Figure 4. Comparison of Project Settings and Options settings. Identical parts are marked with a blue frame.
Confusing? Yes, but the short version of all this is actually quite simple:
1. Project Settings affect only your active project.
2. The three “shared” items in Tools > Options dialog box (File Types, Verification and Language Pairs) affect only future projects. These are your “global” settings for future projects. See Figure 4.
3. The other nine items in Tools > Options dialog box affect active, past and future projects. They are not really project settings but affect other, more general preferences, such as font sizes, color, spell checker, keyboard shortcuts, etc. that control how Studio functions, regardless of any project-specific settings.
When you add the language pairs to the mixture, it gets a bit more confusing:
1. Memories and their usage (Lookup, Concordance, etc.) are selected under All Language Pairs.
2. If you are working with just one language pair, it’s simpler if you make all the other TM-related changes (i.e. Search, Penalties, Filters and Update) under your language pair (rather than under All Language Pairs).
3. Termbase settings are selected under All Language Pairs (because termbases are multilingual). See Figure 3.
4. Auto-substitution and AutoSuggest Dictionaries settings are selected under each specific language pair (because they are language-specific). See Figure 3.
And some of the File Type settings add their own dimension to this confusion as well:
1. Most of the File Type settings control how source files are extracted and converted to the SDLXLIFF format, so if you want to change the conversion you need to change the settings accordingly beforehand. It’s too late after the file has already been converted (i.e. opened in Studio).

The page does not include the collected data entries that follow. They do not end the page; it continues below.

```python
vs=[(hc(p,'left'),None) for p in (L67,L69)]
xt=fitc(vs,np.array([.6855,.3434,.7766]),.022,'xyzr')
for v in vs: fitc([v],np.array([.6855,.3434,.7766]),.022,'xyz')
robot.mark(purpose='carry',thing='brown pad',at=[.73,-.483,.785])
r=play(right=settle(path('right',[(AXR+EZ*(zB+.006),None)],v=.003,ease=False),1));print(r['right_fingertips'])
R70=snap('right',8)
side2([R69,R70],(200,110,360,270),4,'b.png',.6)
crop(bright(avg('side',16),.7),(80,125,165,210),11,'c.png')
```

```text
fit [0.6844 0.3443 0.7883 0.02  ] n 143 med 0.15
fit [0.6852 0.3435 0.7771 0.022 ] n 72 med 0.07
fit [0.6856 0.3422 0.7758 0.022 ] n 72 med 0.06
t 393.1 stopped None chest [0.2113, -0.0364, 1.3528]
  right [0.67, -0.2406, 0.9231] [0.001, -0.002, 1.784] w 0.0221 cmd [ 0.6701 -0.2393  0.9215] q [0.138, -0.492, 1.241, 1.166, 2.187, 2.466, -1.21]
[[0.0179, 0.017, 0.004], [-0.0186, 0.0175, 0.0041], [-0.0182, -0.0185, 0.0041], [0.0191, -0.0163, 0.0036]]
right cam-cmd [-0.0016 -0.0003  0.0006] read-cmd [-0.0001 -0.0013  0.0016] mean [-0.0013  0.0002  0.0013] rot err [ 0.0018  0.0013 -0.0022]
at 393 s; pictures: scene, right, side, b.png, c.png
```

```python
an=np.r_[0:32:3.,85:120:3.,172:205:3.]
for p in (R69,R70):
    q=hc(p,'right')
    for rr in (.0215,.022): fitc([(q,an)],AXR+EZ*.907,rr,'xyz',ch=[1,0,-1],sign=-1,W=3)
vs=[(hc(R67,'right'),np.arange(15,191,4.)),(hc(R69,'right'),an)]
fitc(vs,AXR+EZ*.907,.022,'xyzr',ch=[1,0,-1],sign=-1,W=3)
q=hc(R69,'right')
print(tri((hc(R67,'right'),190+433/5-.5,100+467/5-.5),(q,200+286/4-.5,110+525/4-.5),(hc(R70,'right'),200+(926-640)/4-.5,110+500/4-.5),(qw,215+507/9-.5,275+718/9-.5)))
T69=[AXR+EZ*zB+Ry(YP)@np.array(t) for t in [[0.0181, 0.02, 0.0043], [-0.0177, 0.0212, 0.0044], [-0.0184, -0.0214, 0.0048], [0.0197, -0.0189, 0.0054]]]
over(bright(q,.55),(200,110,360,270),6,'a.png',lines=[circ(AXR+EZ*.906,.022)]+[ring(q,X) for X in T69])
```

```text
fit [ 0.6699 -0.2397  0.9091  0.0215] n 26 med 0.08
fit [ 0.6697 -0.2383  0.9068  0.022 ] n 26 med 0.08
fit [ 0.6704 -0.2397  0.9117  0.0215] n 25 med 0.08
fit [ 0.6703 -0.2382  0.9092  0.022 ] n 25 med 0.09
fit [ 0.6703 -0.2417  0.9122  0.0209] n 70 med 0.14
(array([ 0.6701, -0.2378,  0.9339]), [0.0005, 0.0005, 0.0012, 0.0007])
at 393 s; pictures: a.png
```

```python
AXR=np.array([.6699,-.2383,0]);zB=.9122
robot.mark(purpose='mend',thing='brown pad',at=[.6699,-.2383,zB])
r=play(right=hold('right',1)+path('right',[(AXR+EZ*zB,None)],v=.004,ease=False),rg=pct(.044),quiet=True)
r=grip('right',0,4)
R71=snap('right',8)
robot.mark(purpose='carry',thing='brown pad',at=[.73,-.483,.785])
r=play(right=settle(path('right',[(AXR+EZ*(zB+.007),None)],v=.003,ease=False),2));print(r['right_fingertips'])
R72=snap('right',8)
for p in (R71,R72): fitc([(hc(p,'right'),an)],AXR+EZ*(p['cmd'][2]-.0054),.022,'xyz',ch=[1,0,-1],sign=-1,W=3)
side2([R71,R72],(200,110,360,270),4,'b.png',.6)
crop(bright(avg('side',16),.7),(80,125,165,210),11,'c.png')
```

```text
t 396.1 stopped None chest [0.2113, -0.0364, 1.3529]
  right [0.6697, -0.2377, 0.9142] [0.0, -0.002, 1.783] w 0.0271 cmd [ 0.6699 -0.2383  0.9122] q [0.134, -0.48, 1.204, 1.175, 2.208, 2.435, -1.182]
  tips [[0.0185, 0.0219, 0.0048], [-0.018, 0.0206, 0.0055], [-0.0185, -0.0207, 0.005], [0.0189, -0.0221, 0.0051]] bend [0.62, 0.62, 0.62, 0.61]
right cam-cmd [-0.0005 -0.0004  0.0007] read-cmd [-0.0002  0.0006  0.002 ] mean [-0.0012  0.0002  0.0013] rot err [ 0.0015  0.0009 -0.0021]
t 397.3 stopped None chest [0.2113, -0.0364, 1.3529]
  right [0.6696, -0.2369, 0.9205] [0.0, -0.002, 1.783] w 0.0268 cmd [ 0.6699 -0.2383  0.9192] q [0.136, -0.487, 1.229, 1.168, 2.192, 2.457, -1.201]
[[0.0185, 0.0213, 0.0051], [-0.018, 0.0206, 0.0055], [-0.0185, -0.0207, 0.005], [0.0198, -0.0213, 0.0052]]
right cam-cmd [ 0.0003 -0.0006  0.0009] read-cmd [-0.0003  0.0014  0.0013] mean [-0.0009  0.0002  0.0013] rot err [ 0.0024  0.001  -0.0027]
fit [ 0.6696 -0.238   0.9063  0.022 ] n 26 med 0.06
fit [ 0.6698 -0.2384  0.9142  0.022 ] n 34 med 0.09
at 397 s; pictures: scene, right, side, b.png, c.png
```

Still unsure about all this?
1. Go to Tools > Options. Review all the settings and change them so that they would be the most useful “global settings” for your work in general. For example: Editor > Spelling, Font Adaptation, Auto-propagation, Languages; Verification > QA Checker 3.0; Language Pairs > All Language Pairs > Translation Memory and Automated Translation and select the TMs that you usually want to use. All the Editor settings will take effect immediately and the Verification and Language Pairs settings will take effect when you create the next project (single-file or standard).
2. If you need to modify any of the Verification or Language Pairs settings for an individual project, do that via the Project Settings dialog box.